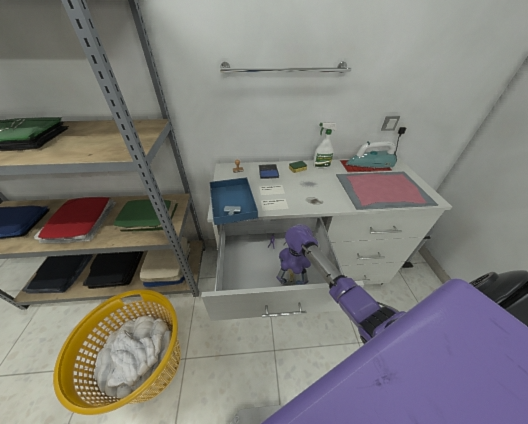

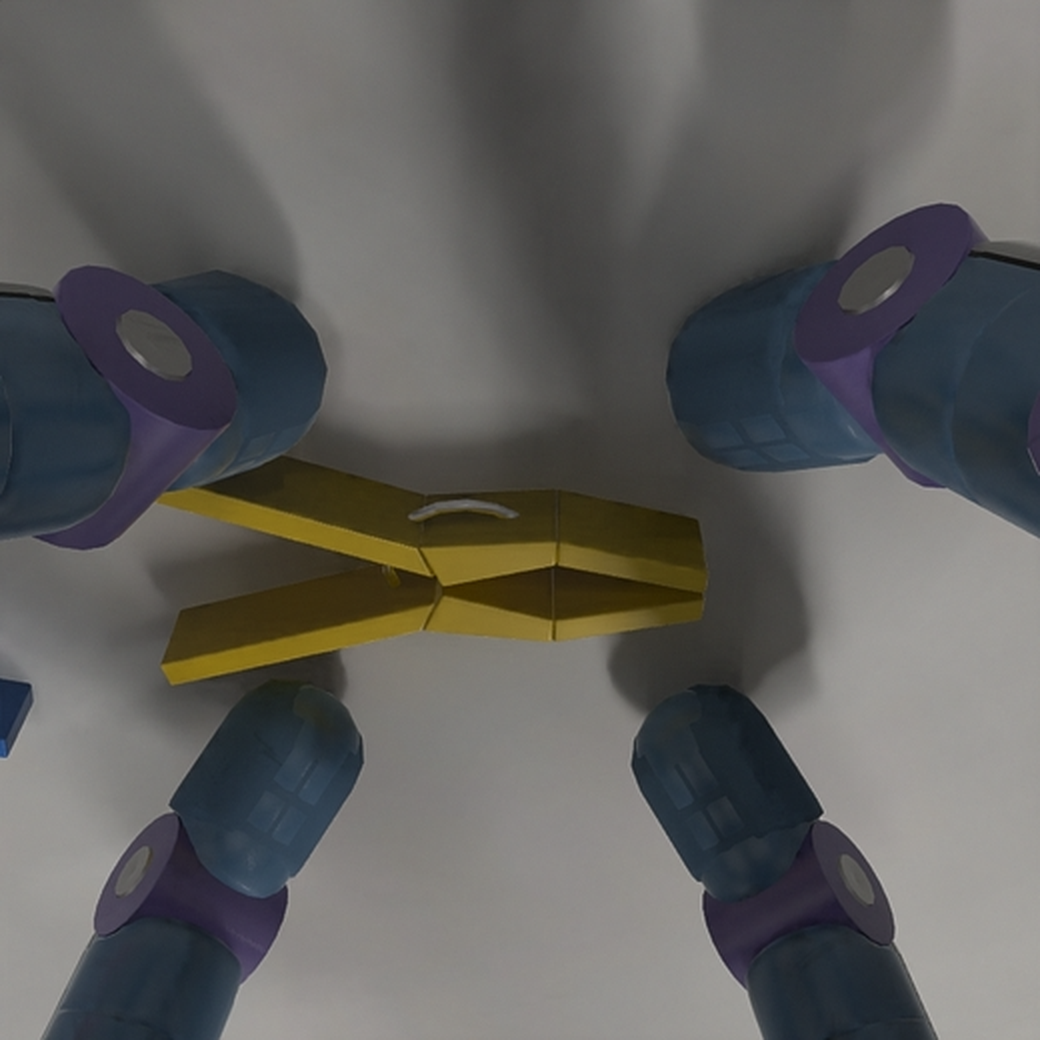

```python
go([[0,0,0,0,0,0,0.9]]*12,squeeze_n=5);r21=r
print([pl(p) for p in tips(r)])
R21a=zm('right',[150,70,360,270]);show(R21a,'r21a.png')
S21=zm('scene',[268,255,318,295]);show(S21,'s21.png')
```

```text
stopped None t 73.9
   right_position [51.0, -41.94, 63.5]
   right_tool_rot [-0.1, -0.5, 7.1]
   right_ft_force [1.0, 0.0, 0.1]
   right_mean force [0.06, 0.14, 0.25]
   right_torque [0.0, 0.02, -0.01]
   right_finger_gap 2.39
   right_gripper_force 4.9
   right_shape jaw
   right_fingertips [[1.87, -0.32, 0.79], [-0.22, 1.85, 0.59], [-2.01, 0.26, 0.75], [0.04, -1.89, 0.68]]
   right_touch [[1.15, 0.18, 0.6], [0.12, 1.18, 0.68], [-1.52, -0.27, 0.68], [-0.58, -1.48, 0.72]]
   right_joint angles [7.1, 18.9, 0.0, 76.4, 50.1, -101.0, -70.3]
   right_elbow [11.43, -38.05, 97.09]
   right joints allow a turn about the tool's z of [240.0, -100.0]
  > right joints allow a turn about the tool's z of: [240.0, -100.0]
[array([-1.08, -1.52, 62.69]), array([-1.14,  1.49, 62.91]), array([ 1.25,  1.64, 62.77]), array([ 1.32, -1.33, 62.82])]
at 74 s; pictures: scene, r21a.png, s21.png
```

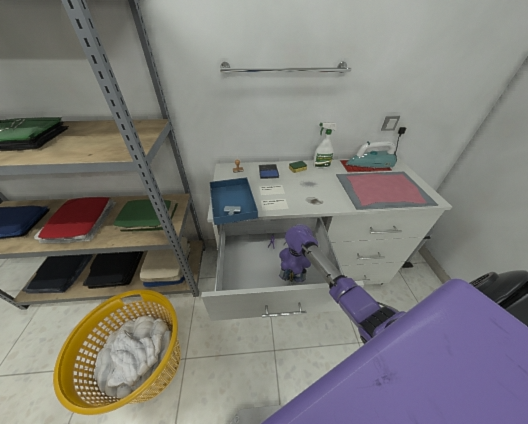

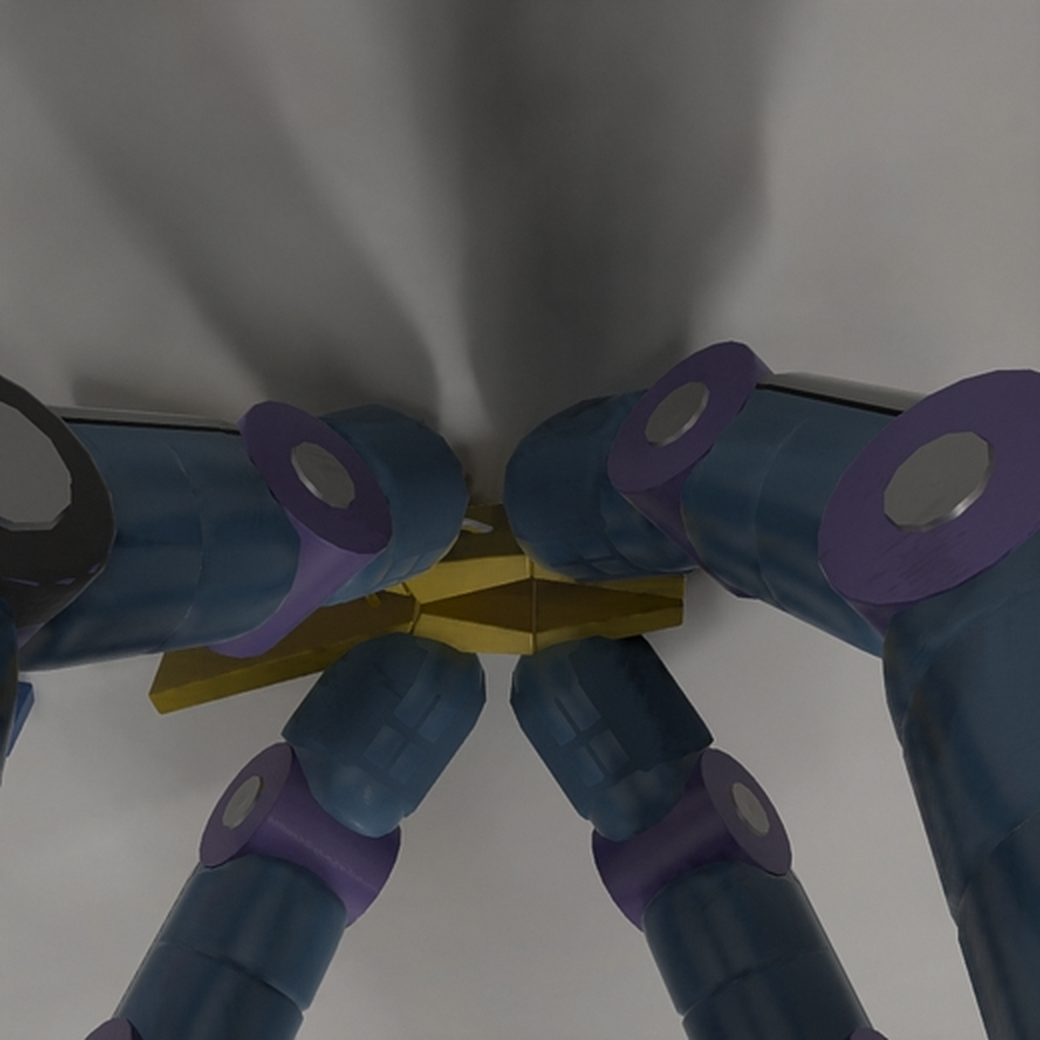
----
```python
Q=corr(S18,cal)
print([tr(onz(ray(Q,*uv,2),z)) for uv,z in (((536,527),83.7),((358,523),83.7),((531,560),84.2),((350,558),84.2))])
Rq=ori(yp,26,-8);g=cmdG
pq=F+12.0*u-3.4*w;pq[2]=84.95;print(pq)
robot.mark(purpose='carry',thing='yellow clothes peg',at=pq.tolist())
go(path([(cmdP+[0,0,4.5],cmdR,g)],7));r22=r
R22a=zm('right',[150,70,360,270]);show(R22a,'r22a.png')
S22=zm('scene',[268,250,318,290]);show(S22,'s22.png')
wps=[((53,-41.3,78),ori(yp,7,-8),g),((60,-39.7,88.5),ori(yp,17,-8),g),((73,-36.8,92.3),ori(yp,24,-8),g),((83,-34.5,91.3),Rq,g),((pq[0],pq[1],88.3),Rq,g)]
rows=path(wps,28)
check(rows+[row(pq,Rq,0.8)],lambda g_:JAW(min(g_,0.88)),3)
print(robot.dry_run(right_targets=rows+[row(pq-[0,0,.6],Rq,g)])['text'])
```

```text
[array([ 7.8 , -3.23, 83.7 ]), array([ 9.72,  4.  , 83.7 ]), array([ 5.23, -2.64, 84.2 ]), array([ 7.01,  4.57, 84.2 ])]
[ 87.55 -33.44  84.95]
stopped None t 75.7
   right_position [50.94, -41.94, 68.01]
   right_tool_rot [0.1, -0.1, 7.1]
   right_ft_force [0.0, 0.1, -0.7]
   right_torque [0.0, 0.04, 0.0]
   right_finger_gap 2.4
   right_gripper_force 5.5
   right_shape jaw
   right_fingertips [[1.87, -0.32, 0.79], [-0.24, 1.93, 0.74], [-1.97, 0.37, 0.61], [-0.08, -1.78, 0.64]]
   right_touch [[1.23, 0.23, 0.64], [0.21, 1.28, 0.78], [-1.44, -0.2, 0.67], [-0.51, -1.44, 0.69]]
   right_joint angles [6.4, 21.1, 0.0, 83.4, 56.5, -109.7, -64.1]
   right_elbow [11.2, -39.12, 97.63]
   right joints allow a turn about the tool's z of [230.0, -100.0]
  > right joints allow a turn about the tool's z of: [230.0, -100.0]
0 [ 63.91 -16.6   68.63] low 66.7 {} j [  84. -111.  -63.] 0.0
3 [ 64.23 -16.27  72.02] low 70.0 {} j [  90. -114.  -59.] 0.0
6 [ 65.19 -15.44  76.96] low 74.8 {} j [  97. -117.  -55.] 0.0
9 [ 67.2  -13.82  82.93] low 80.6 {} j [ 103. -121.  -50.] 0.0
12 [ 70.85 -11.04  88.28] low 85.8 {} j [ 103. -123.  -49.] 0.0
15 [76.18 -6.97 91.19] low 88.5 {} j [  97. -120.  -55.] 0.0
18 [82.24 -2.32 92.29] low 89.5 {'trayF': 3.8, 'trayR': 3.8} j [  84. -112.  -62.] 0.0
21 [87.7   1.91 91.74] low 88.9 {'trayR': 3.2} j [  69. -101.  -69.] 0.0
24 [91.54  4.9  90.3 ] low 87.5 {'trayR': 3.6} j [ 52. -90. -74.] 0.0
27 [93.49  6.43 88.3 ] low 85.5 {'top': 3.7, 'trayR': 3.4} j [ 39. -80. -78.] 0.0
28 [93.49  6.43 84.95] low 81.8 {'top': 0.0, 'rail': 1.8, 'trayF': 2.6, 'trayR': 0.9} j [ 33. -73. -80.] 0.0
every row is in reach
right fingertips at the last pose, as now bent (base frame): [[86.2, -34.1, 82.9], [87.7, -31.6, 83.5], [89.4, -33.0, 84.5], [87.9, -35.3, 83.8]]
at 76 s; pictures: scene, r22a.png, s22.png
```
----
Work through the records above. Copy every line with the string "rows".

rows=path(wps,28)
check(rows+[row(pq,Rq,0.8)],lambda g_:JAW(min(g_,0.88)),3)
print(robot.dry_run(right_targets=rows+[row(pq-[0,0,.6],Rq,g)])['text'])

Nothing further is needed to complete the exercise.